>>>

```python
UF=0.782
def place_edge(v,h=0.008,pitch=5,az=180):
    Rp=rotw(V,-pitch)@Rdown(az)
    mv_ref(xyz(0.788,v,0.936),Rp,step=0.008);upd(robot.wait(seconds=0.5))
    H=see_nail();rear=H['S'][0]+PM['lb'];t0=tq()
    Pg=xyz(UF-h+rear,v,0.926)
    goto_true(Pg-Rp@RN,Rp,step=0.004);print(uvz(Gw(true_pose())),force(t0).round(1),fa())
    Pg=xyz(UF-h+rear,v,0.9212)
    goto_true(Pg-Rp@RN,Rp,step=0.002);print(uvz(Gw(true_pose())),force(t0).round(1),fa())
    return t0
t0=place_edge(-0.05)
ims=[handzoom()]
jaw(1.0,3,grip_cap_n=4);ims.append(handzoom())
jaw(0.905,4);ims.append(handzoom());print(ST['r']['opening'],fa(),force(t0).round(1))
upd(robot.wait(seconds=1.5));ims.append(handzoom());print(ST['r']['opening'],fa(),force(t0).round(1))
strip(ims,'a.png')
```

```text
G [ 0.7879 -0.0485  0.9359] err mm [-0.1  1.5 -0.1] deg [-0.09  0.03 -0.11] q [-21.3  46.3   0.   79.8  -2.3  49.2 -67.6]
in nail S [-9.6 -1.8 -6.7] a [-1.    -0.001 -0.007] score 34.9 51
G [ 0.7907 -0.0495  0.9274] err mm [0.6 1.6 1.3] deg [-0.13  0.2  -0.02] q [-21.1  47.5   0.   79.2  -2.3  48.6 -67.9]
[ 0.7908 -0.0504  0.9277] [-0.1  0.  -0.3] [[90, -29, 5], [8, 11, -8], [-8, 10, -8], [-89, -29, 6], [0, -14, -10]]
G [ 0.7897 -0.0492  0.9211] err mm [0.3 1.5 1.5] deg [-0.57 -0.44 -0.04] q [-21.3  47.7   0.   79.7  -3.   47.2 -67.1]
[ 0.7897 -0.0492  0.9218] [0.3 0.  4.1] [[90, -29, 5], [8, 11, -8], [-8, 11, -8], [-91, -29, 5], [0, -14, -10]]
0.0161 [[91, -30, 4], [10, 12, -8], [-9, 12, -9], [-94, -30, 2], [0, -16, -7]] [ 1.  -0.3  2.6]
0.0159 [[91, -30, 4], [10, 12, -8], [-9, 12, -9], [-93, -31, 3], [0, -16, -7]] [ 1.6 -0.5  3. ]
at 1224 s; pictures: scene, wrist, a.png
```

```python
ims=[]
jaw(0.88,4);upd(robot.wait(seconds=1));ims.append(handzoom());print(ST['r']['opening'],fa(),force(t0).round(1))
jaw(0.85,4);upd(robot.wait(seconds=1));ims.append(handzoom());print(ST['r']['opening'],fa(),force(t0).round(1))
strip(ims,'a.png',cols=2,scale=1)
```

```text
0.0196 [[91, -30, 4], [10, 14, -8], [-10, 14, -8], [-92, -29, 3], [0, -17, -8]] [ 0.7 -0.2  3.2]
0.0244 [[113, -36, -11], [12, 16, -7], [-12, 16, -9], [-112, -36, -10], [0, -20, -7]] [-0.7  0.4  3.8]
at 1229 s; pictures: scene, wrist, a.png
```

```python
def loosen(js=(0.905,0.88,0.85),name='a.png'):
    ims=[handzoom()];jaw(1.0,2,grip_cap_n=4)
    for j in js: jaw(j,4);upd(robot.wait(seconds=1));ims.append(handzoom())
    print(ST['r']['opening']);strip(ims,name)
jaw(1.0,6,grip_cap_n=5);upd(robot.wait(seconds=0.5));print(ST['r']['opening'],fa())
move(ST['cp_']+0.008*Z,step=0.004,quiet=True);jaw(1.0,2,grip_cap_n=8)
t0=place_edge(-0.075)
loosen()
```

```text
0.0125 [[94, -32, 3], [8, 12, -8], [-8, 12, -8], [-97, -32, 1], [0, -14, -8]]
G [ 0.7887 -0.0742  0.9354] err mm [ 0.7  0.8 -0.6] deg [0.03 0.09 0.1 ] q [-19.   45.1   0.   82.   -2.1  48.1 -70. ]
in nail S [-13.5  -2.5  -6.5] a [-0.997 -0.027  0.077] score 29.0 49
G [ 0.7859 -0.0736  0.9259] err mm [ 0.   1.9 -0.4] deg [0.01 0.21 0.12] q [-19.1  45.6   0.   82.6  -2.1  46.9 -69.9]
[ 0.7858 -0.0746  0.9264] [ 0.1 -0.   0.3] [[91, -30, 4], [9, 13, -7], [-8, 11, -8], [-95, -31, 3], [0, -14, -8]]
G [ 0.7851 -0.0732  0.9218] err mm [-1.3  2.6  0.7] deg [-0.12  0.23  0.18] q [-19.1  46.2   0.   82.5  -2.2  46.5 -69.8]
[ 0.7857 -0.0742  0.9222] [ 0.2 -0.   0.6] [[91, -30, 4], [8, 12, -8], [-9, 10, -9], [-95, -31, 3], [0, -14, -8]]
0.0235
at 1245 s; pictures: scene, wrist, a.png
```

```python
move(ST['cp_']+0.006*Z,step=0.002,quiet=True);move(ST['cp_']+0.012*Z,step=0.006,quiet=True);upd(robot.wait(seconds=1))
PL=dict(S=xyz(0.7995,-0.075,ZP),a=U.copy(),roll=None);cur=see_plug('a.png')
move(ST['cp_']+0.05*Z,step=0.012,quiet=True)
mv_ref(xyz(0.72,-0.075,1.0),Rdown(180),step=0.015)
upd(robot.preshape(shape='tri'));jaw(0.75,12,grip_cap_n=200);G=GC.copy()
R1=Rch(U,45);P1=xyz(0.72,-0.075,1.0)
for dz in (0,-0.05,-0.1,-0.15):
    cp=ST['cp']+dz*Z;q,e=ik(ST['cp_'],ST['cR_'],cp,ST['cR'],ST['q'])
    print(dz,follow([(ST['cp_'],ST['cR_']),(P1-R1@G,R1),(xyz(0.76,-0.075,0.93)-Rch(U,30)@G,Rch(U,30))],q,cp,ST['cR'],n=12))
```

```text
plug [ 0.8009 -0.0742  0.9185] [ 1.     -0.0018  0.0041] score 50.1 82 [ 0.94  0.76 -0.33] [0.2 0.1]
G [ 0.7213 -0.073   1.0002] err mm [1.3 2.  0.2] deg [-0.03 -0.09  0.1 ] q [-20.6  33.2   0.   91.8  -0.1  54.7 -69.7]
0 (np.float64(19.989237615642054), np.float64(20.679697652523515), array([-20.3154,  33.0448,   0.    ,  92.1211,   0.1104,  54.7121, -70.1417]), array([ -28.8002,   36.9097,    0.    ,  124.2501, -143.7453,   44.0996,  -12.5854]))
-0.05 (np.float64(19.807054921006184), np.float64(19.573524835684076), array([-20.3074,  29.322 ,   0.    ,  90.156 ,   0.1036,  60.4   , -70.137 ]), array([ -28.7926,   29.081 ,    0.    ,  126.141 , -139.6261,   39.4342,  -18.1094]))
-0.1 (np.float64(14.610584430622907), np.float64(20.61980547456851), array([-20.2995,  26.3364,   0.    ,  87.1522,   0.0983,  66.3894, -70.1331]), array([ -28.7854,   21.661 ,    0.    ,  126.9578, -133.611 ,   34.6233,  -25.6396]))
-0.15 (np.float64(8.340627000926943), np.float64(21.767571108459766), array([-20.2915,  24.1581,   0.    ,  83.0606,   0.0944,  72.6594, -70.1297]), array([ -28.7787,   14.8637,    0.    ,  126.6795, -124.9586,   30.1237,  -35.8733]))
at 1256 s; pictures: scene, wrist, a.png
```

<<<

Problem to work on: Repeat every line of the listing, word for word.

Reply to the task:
```python
UF=0.782
def place_edge(v,h=0.008,pitch=5,az=180):
    Rp=rotw(V,-pitch)@Rdown(az)
    mv_ref(xyz(0.788,v,0.936),Rp,step=0.008);upd(robot.wait(seconds=0.5))
    H=see_nail();rear=H['S'][0]+PM['lb'];t0=tq()
    Pg=xyz(UF-h+rear,v,0.926)
    goto_true(Pg-Rp@RN,Rp,step=0.004);print(uvz(Gw(true_pose())),force(t0).round(1),fa())
    Pg=xyz(UF-h+rear,v,0.9212)
    goto_true(Pg-Rp@RN,Rp,step=0.002);print(uvz(Gw(true_pose())),force(t0).round(1),fa())
    return t0
t0=place_edge(-0.05)
ims=[handzoom()]
jaw(1.0,3,grip_cap_n=4);ims.append(handzoom())
jaw(0.905,4);ims.append(handzoom());print(ST['r']['opening'],fa(),force(t0).round(1))
upd(robot.wait(seconds=1.5));ims.append(handzoom());print(ST['r']['opening'],fa(),force(t0).round(1))
strip(ims,'a.png')
```

```text
G [ 0.7879 -0.0485  0.9359] err mm [-0.1  1.5 -0.1] deg [-0.09  0.03 -0.11] q [-21.3  46.3   0.   79.8  -2.3  49.2 -67.6]
in nail S [-9.6 -1.8 -6.7] a [-1.    -0.001 -0.007] score 34.9 51
G [ 0.7907 -0.0495  0.9274] err mm [0.6 1.6 1.3] deg [-0.13  0.2  -0.02] q [-21.1  47.5   0.   79.2  -2.3  48.6 -67.9]
[ 0.7908 -0.0504  0.9277] [-0.1  0.  -0.3] [[90, -29, 5], [8, 11, -8], [-8, 10, -8], [-89, -29, 6], [0, -14, -10]]
G [ 0.7897 -0.0492  0.9211] err mm [0.3 1.5 1.5] deg [-0.57 -0.44 -0.04] q [-21.3  47.7   0.   79.7  -3.   47.2 -67.1]
[ 0.7897 -0.0492  0.9218] [0.3 0.  4.1] [[90, -29, 5], [8, 11, -8], [-8, 11, -8], [-91, -29, 5], [0, -14, -10]]
0.0161 [[91, -30, 4], [10, 12, -8], [-9, 12, -9], [-94, -30, 2], [0, -16, -7]] [ 1.  -0.3  2.6]
0.0159 [[91, -30, 4], [10, 12, -8], [-9, 12, -9], [-93, -31, 3], [0, -16, -7]] [ 1.6 -0.5  3. ]
at 1224 s; pictures: scene, wrist, a.png
```

```python
ims=[]
jaw(0.88,4);upd(robot.wait(seconds=1));ims.append(handzoom());print(ST['r']['opening'],fa(),force(t0).round(1))
jaw(0.85,4);upd(robot.wait(seconds=1));ims.append(handzoom());print(ST['r']['opening'],fa(),force(t0).round(1))
strip(ims,'a.png',cols=2,scale=1)
```

```text
0.0196 [[91, -30, 4], [10, 14, -8], [-10, 14, -8], [-92, -29, 3], [0, -17, -8]] [ 0.7 -0.2  3.2]
0.0244 [[113, -36, -11], [12, 16, -7], [-12, 16, -9], [-112, -36, -10], [0, -20, -7]] [-0.7  0.4  3.8]
at 1229 s; pictures: scene, wrist, a.png
```

```python
def loosen(js=(0.905,0.88,0.85),name='a.png'):
    ims=[handzoom()];jaw(1.0,2,grip_cap_n=4)
    for j in js: jaw(j,4);upd(robot.wait(seconds=1));ims.append(handzoom())
    print(ST['r']['opening']);strip(ims,name)
jaw(1.0,6,grip_cap_n=5);upd(robot.wait(seconds=0.5));print(ST['r']['opening'],fa())
move(ST['cp_']+0.008*Z,step=0.004,quiet=True);jaw(1.0,2,grip_cap_n=8)
t0=place_edge(-0.075)
loosen()
```

```text
0.0125 [[94, -32, 3], [8, 12, -8], [-8, 12, -8], [-97, -32, 1], [0, -14, -8]]
G [ 0.7887 -0.0742  0.9354] err mm [ 0.7  0.8 -0.6] deg [0.03 0.09 0.1 ] q [-19.   45.1   0.   82.   -2.1  48.1 -70. ]
in nail S [-13.5  -2.5  -6.5] a [-0.997 -0.027  0.077] score 29.0 49
G [ 0.7859 -0.0736  0.9259] err mm [ 0.   1.9 -0.4] deg [0.01 0.21 0.12] q [-19.1  45.6   0.   82.6  -2.1  46.9 -69.9]
[ 0.7858 -0.0746  0.9264] [ 0.1 -0.   0.3] [[91, -30, 4], [9, 13, -7], [-8, 11, -8], [-95, -31, 3], [0, -14, -8]]
G [ 0.7851 -0.0732  0.9218] err mm [-1.3  2.6  0.7] deg [-0.12  0.23  0.18] q [-19.1  46.2   0.   82.5  -2.2  46.5 -69.8]
[ 0.7857 -0.0742  0.9222] [ 0.2 -0.   0.6] [[91, -30, 4], [8, 12, -8], [-9, 10, -9], [-95, -31, 3], [0, -14, -8]]
0.0235
at 1245 s; pictures: scene, wrist, a.png
```

```python
move(ST['cp_']+0.006*Z,step=0.002,quiet=True);move(ST['cp_']+0.012*Z,step=0.006,quiet=True);upd(robot.wait(seconds=1))
PL=dict(S=xyz(0.7995,-0.075,ZP),a=U.copy(),roll=None);cur=see_plug('a.png')
move(ST['cp_']+0.05*Z,step=0.012,quiet=True)
mv_ref(xyz(0.72,-0.075,1.0),Rdown(180),step=0.015)
upd(robot.preshape(shape='tri'));jaw(0.75,12,grip_cap_n=200);G=GC.copy()
R1=Rch(U,45);P1=xyz(0.72,-0.075,1.0)
for dz in (0,-0.05,-0.1,-0.15):
    cp=ST['cp']+dz*Z;q,e=ik(ST['cp_'],ST['cR_'],cp,ST['cR'],ST['q'])
    print(dz,follow([(ST['cp_'],ST['cR_']),(P1-R1@G,R1),(xyz(0.76,-0.075,0.93)-Rch(U,30)@G,Rch(U,30))],q,cp,ST['cR'],n=12))
```

```text
plug [ 0.8009 -0.0742  0.9185] [ 1.     -0.0018  0.0041] score 50.1 82 [ 0.94  0.76 -0.33] [0.2 0.1]
G [ 0.7213 -0.073   1.0002] err mm [1.3 2.  0.2] deg [-0.03 -0.09  0.1 ] q [-20.6  33.2   0.   91.8  -0.1  54.7 -69.7]
0 (np.float64(19.989237615642054), np.float64(20.679697652523515), array([-20.3154,  33.0448,   0.    ,  92.1211,   0.1104,  54.7121, -70.1417]), array([ -28.8002,   36.9097,    0.    ,  124.2501, -143.7453,   44.0996,  -12.5854]))
-0.05 (np.float64(19.807054921006184), np.float64(19.573524835684076), array([-20.3074,  29.322 ,   0.    ,  90.156 ,   0.1036,  60.4   , -70.137 ]), array([ -28.7926,   29.081 ,    0.    ,  126.141 , -139.6261,   39.4342,  -18.1094]))
-0.1 (np.float64(14.610584430622907), np.float64(20.61980547456851), array([-20.2995,  26.3364,   0.    ,  87.1522,   0.0983,  66.3894, -70.1331]), array([ -28.7854,   21.661 ,    0.    ,  126.9578, -133.611 ,   34.6233,  -25.6396]))
-0.15 (np.float64(8.340627000926943), np.float64(21.767571108459766), array([-20.2915,  24.1581,   0.    ,  83.0606,   0.0944,  72.6594, -70.1297]), array([ -28.7787,   14.8637,    0.    ,  126.6795, -124.9586,   30.1237,  -35.8733]))
at 1256 s; pictures: scene, wrist, a.png
```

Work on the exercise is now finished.